The developing countries are feeling the devastating effects of Covid-19 — the poor are the worst hit.
Many developed countries, ranging from the US to Western European states, have suffered from the coronavirus pandemic. It has triggered a lot of criticism of their governments and the respective inadequate responses to the crisis.
But the world’s Southern Hemisphere - dominated by underdeveloped economies like Latin America, the African continent and Southern Asia - may well feel the pandemic’s ferocity in its urban areas, where poor people survive with less sanitation and less effective medical equipment.
“The COVID-19 pandemic is hurting us all. But the most devastating and destabilizing effects will be felt in the world’s poorest countries. In the poorest countries we can already see economies contracting as export earnings, remittances and tourism disappear,” UN Under-Secretary-General for Humanitarian Affairs, Mark Lowcock, said in May during a speech.

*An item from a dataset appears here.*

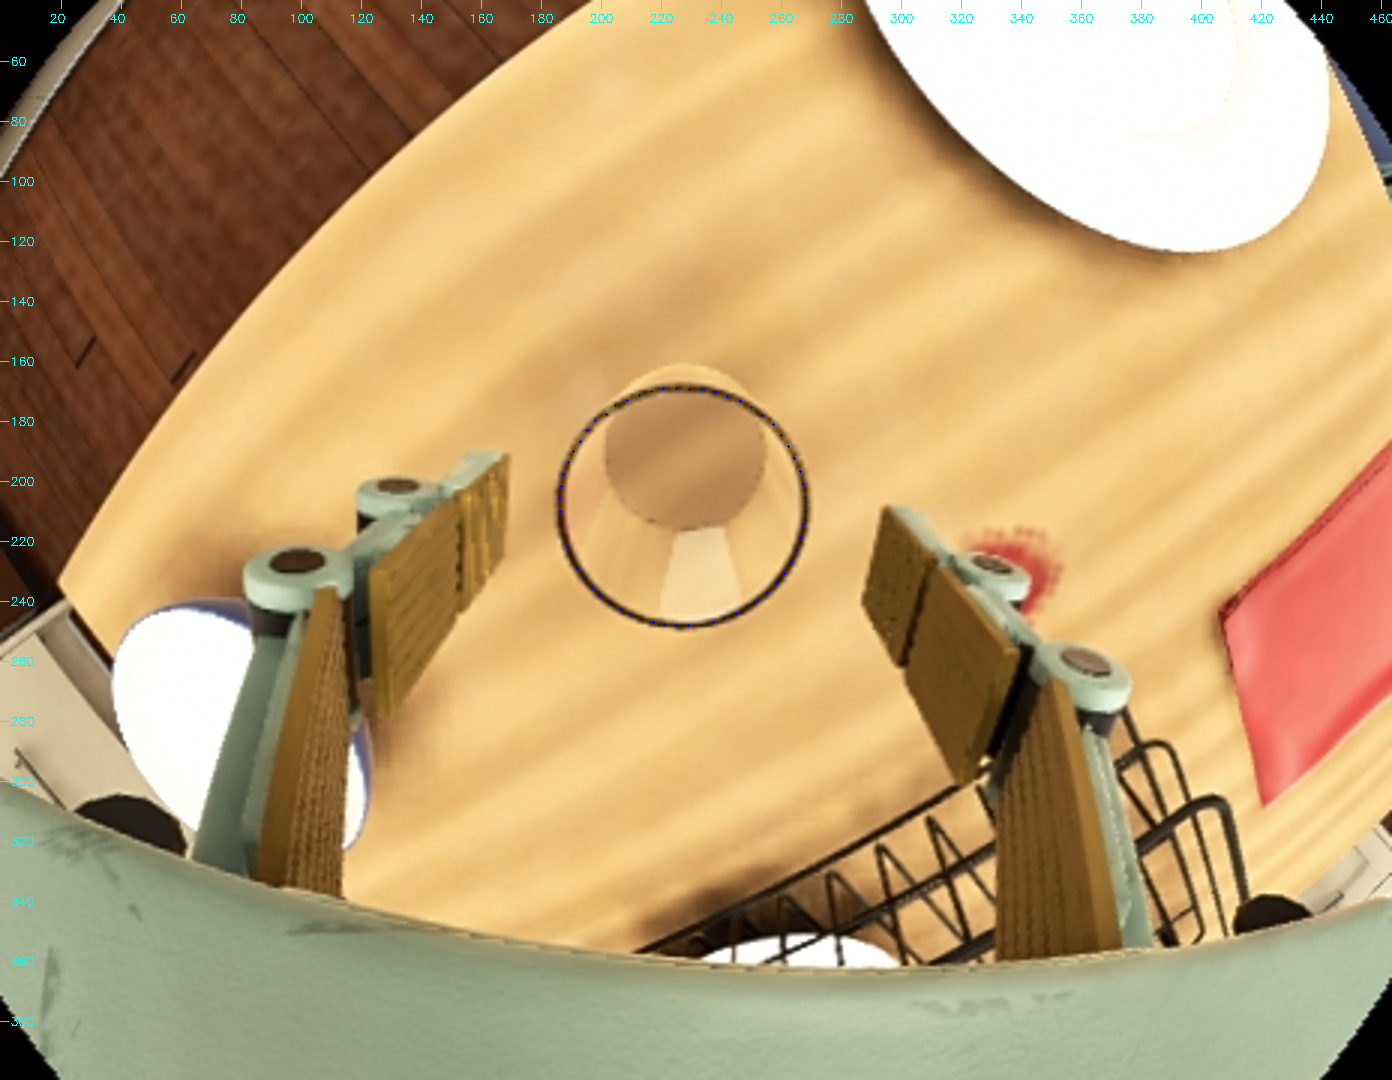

“Unless we take action now, we should be prepared for a significant rise in conflict, hunger and poverty. The spectre of multiple famines looms,” Lowcock warned.
While the global south has many disadvantages - ranging from inadequate medical facilities to limited financial means to meet ordinary people’s everyday needs - there are some upsides to not being part of the ‘developed world’.
The global north’s more stable economies attract many migrants across the world to its metropolitan cities, increasing the vulnerabilities of its people to the pandemic. On the flip side, the global south has much less exposure to the immigration, and hence the risks that come directly from globalisation are lower.
In addition, countries in Latin America, Africa, the Middle East and South Asia, have younger populations and as it has been confirmed by COVID-19 scientists, older people are the more vulnerable members of society.
Finally, because the virus shows its most lethal effects in urban areas, the global south benefits from being less industrialised.
While some countries have recently raised concerns over their increasing cases and death tolls, the most worrying aspect of the pandemic appears to be the economic toll it has taken on large populations.
The World Health Organisation (WHO) has already declared Latin America as the new epicentre of the pandemic.
Brazil, the most populous country in the region, has been the second worst-hit nation in the world. The country’s populist President, Jair Bolsonara, has publicly refused to abide by the pandemic restrictions including shaking hands and wearing masks.
Bolsonara recently tested positive for coronavirus.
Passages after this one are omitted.